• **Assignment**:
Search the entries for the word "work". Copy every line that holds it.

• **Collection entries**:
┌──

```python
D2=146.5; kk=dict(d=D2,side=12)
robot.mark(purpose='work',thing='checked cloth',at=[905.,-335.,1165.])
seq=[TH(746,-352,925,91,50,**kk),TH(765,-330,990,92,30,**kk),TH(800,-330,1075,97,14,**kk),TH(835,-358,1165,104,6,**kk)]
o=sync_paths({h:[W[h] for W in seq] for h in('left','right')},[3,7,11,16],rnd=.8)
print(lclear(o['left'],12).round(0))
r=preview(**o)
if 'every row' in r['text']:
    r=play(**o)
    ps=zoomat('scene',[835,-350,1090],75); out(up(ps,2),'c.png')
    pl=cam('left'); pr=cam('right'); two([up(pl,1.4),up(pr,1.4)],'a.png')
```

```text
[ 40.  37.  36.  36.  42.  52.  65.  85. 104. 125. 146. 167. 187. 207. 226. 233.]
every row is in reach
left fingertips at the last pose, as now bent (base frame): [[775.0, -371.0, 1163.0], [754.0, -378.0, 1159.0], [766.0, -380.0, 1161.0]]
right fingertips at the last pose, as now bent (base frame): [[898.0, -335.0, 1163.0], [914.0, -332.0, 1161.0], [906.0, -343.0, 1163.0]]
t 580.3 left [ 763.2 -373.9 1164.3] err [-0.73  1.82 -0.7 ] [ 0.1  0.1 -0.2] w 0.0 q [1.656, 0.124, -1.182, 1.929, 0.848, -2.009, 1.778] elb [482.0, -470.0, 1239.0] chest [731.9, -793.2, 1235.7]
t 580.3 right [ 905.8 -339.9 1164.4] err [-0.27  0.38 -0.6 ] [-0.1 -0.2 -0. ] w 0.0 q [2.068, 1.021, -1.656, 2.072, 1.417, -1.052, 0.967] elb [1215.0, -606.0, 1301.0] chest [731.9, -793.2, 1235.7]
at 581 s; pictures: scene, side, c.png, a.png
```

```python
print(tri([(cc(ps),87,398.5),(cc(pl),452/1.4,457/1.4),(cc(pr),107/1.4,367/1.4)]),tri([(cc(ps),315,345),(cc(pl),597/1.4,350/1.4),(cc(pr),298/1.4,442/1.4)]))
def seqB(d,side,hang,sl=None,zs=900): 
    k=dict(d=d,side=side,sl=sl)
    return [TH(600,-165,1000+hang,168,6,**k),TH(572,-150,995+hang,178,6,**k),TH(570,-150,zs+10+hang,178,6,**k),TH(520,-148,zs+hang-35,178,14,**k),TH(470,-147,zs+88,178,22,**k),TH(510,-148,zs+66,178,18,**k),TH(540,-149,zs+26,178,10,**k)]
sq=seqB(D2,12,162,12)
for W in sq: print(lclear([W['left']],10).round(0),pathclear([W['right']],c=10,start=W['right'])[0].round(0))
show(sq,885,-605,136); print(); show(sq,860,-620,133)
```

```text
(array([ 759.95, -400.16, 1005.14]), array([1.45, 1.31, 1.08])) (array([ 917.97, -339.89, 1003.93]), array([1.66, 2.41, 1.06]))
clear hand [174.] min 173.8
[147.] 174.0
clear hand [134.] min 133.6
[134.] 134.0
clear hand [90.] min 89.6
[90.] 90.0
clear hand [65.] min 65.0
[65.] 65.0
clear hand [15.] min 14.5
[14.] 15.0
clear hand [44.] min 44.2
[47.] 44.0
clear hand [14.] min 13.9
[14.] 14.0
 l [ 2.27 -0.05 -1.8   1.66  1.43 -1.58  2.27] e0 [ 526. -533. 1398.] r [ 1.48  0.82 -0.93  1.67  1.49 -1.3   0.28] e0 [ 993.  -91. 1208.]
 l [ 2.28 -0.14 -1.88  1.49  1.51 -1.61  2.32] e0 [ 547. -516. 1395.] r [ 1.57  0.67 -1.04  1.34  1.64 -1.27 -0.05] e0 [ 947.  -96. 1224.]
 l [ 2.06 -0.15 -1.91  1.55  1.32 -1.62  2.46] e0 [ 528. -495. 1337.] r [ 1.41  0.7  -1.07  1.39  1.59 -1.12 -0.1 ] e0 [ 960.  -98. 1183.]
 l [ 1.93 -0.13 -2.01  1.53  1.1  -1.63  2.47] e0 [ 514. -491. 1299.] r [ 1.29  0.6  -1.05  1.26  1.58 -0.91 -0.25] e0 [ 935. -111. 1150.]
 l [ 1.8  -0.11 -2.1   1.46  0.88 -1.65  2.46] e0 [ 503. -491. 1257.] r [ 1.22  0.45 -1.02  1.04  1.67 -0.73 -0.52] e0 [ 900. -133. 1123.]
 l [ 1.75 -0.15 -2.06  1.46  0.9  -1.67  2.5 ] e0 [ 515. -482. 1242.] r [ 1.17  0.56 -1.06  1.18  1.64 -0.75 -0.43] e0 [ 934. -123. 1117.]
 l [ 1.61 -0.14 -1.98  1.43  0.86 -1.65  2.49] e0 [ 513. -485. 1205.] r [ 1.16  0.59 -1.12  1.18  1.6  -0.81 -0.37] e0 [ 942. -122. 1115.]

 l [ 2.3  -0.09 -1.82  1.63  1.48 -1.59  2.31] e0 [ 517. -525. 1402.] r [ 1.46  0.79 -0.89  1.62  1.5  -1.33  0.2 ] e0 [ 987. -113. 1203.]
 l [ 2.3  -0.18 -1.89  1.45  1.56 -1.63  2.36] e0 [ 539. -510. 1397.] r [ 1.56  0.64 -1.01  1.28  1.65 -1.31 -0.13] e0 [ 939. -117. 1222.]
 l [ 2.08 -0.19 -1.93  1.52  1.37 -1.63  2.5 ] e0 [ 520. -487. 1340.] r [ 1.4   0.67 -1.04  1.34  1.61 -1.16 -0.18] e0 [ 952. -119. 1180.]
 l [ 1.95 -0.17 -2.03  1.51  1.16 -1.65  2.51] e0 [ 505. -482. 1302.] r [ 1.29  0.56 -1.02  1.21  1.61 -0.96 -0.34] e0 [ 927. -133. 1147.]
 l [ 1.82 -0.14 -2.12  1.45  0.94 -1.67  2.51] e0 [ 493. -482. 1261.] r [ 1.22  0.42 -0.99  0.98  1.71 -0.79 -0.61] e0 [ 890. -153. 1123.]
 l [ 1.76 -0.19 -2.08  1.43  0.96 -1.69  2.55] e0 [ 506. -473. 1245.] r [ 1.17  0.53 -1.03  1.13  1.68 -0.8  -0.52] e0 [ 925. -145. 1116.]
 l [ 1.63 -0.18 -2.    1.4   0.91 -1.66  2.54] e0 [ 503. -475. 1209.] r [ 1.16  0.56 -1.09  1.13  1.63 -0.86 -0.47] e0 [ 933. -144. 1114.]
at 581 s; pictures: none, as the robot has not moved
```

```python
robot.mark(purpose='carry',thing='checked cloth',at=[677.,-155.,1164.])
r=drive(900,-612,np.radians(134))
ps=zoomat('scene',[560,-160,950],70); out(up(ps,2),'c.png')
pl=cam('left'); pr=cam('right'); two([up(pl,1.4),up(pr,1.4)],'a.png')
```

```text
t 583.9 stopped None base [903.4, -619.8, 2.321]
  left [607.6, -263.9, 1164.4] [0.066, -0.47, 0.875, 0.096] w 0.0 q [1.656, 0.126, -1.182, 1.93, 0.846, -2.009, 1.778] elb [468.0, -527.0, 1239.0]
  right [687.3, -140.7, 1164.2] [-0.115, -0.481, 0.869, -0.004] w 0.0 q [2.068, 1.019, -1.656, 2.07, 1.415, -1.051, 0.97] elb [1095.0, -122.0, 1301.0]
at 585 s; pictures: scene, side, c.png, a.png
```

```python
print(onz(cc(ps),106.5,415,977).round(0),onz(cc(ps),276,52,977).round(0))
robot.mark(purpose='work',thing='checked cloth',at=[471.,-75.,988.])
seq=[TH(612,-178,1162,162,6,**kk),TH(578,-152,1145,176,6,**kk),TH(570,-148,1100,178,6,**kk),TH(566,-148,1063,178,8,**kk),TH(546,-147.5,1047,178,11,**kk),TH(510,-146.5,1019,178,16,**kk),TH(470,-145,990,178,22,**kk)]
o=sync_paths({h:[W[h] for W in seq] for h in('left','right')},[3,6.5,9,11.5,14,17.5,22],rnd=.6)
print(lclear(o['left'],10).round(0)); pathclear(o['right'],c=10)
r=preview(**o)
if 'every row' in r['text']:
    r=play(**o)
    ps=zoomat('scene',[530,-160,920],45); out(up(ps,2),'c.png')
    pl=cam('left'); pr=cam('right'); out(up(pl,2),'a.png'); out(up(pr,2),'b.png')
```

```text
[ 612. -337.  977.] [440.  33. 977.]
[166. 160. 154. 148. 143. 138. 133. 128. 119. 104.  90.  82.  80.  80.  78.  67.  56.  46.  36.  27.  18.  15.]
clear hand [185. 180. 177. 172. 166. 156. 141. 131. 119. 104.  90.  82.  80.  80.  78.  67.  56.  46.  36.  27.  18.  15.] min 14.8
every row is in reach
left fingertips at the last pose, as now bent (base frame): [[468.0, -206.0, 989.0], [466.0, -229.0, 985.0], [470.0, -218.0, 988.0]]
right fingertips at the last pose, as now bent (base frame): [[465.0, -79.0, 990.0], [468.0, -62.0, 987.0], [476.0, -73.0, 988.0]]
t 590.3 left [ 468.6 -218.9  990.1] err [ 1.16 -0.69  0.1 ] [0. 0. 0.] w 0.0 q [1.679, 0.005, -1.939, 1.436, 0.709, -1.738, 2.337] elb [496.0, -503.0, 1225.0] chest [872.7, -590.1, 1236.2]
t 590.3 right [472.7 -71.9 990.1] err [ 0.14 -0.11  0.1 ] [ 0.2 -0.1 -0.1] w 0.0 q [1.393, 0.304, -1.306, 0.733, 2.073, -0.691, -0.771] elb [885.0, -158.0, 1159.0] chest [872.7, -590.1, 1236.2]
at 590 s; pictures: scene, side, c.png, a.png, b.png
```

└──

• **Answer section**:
robot.mark(purpose='work',thing='checked cloth',at=[905.,-335.,1165.])
robot.mark(purpose='work',thing='checked cloth',at=[471.,-75.,988.])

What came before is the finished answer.